Between the first and second half of 2024 alone, voice-cloned attacks went up by 442%. That figure alone should give everyone pause. The technology scammers now have access to is no longer limited to sophisticated criminal organizations. Voice-cloning applications can mimic a CEO’s tone and style based on just a few minutes of audio, and AI chatbots are able to maintain a believable conversation in near-real time, pretending to be IT support or a financial representative until their target complies. The bottom line is that the phone in your pocket has become the front line of modern cybercrime.
What You Should Actually Do Instead

The rule is simple, even if following it feels unnatural. Be skeptical of unknown callers and let unknown numbers go to voicemail. If the caller genuinely needs to reach you, they will leave a message. It sounds almost too straightforward, but it works. Scammers rely on real-time panic and instant responses. Voicemail gives you breathing room to think. Never trust caller ID either, since scammers can spoof real phone numbers, even ones from your area code or your own bank.

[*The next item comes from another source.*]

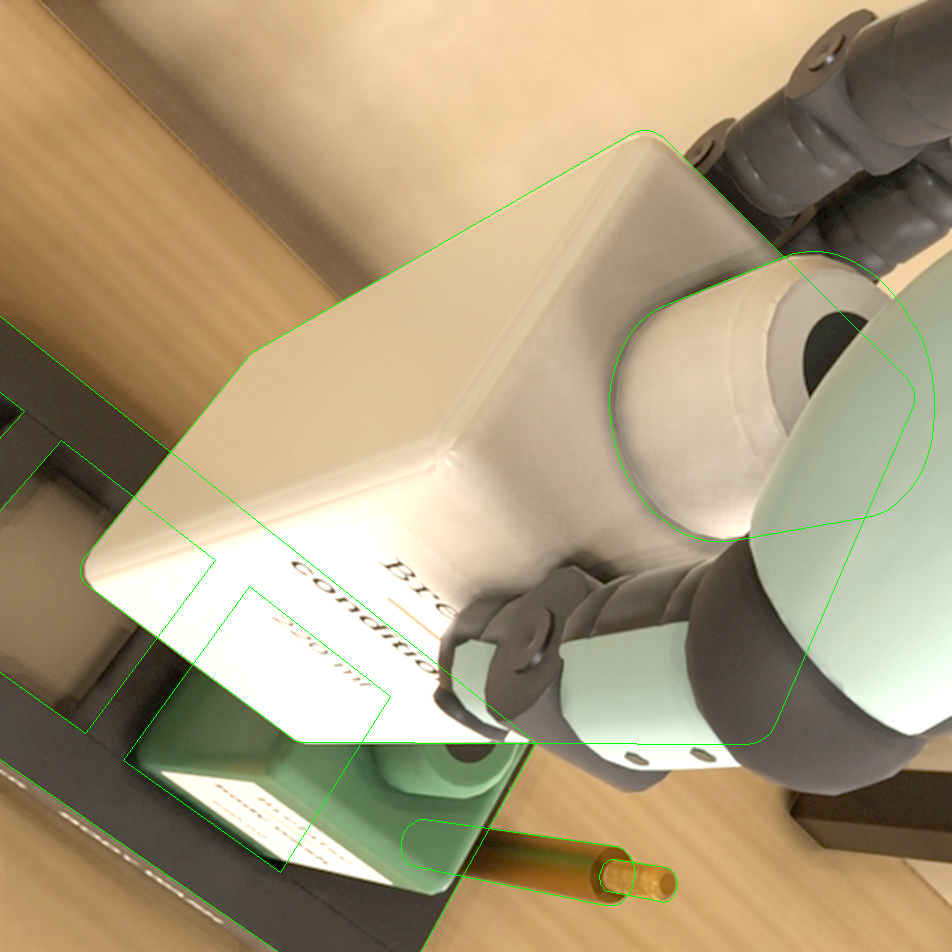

If you do pick up and something feels off, trust that instinct immediately. When a caller pressures you to act fast, remember that scammers want you to panic. Slow down, ask questions, and verify. Call the organization back at a phone number you found independently, either from your contacts or from the organization’s official website. For families especially, talk to your loved ones and set up a safe word – a word or phrase scammers cannot find online – to defeat AI voice scams. That one simple habit could save someone you love from a devastating loss.
The next time an unknown number flashes on your screen, remember this: the most powerful cybersecurity tool you own isn’t an app or a subscription. It’s your instinct to pause, question, and say nothing at all. What would you have done before reading this?